Браун наставил на меня благодушный взгляд:
– С кем именно, ковбой?
– Да с этим мужиком, про которого вы толковали. То есть не то чтобы знаком. Но я его видел.
Отец нетерпеливо прихлопнул ладонью по столу:
– С каким еще «мужиком», Майкл? Изъясняйся понятнее.
– С Акселем Баумом, или как там его.
– С Бауэром? С Акселем Бауэром? Вы думаете, что знакомы с ним? – Хаббарду не удалось скрыть волнение.
– Ну, это мог быть и не он, – не без сомнения произнес я. – Да только придумать другое объяснение у меня не получается.
– Когда вы с ним познакомились?
– Где?
Оба разом – Хаббард и Браун. Я украдкой сглотнул. Вот сейчас мне и предстоит либо выиграть, либо проиграть. И я решил, что глядеть в глаза Хаббарда мне будет немного легче.
– Когда? Точно не помню. С пару недель назад. В поезде. Я ехал в Нью-Йорк. А он сидел напротив.
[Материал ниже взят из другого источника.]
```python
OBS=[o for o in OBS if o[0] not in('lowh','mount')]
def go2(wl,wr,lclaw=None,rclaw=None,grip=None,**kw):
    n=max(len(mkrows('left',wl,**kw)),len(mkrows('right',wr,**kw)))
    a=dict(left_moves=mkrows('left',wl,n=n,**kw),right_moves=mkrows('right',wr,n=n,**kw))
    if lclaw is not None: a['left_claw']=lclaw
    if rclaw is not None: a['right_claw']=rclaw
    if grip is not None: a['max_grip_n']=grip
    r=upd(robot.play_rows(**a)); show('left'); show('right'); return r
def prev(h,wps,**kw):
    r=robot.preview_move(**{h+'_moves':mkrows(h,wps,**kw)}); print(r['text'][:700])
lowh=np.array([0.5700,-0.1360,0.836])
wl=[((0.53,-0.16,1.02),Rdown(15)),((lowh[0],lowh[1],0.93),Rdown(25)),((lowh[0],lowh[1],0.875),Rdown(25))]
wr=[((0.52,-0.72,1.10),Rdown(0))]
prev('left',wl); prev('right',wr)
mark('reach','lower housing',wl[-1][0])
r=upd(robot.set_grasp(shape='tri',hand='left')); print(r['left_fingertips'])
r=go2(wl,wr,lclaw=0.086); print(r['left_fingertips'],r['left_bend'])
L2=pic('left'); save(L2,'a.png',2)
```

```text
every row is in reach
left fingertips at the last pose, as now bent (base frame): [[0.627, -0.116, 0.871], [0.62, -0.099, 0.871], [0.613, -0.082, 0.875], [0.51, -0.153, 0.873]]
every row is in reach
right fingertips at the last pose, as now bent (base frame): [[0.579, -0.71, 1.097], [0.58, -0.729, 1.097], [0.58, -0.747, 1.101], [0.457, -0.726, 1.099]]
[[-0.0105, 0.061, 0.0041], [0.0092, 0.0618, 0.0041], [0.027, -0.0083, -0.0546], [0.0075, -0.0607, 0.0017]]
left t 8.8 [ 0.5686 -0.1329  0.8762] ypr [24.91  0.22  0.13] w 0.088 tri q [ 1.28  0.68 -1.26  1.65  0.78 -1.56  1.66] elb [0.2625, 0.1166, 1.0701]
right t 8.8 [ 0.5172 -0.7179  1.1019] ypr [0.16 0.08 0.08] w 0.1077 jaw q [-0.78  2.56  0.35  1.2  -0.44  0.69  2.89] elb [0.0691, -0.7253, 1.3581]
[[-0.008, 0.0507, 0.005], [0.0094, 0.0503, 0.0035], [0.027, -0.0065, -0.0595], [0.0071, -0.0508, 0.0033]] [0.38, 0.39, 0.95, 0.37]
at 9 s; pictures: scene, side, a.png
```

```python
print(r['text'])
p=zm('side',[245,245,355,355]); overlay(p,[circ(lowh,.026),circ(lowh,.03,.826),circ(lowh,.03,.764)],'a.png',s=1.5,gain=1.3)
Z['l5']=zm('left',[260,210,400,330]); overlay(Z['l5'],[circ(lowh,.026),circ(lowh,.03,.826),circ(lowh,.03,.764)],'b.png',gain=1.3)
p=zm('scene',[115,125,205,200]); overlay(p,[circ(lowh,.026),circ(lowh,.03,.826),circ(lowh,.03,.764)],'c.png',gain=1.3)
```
Ну то есть, наверное, это был он. Он же, я так понимаю, живет где-то на Западном побережье…
Сколь ни противен мне этот жест, я вполне мог бы повторить ликующее «Да!» Макколея Калкина, да еще и кулак торжествующе в воздух выбросить. Потому что я видел, ясно видел по выражению, по отсутствию выражения в глазах Хаббарда, что попал в самую точку. Лео поселили здесь. В Принстоне.
Я мог встретить его в нью-йоркском поезде. Это не выходило за пределы возможного.
– Вы хотите сказать, что разговаривали с Акселем Бауэром в поезде, шедшем из Принстона в Нью-Йорк?
– Нет, вовсе нет. Насколько я помню, мы с ним не обменялись ни словом. Он всю дорогу проспал. Просто… н у, в общем, он говорил.
Брови Брауна взлетели вверх.
– Я понимаю, это смахивает на бред, – продолжал я, – но только я слушал его как зачарованный. Никогда до того не видел человека, разговаривающего во сне. Нас было всего двое, никто больше рядом не сидел, понимаете? Мне все это показалось клевым.
– Клевым?
– Ой, извините, это такой новый жаргон. Мне это показалось потрясным. Я подумал, что, может, смогу как-то использовать услышанное. Я же философией занимаюсь и так далее. Поэтому кой-какие его слова я записал.
Я чувствовал, что Хаббарда так и подмывает взглянуть на Брауна, а Браун не хочет, чтобы тот поворачивался к нему и вообще выказывал какие-либо признаки слабости и колебаний.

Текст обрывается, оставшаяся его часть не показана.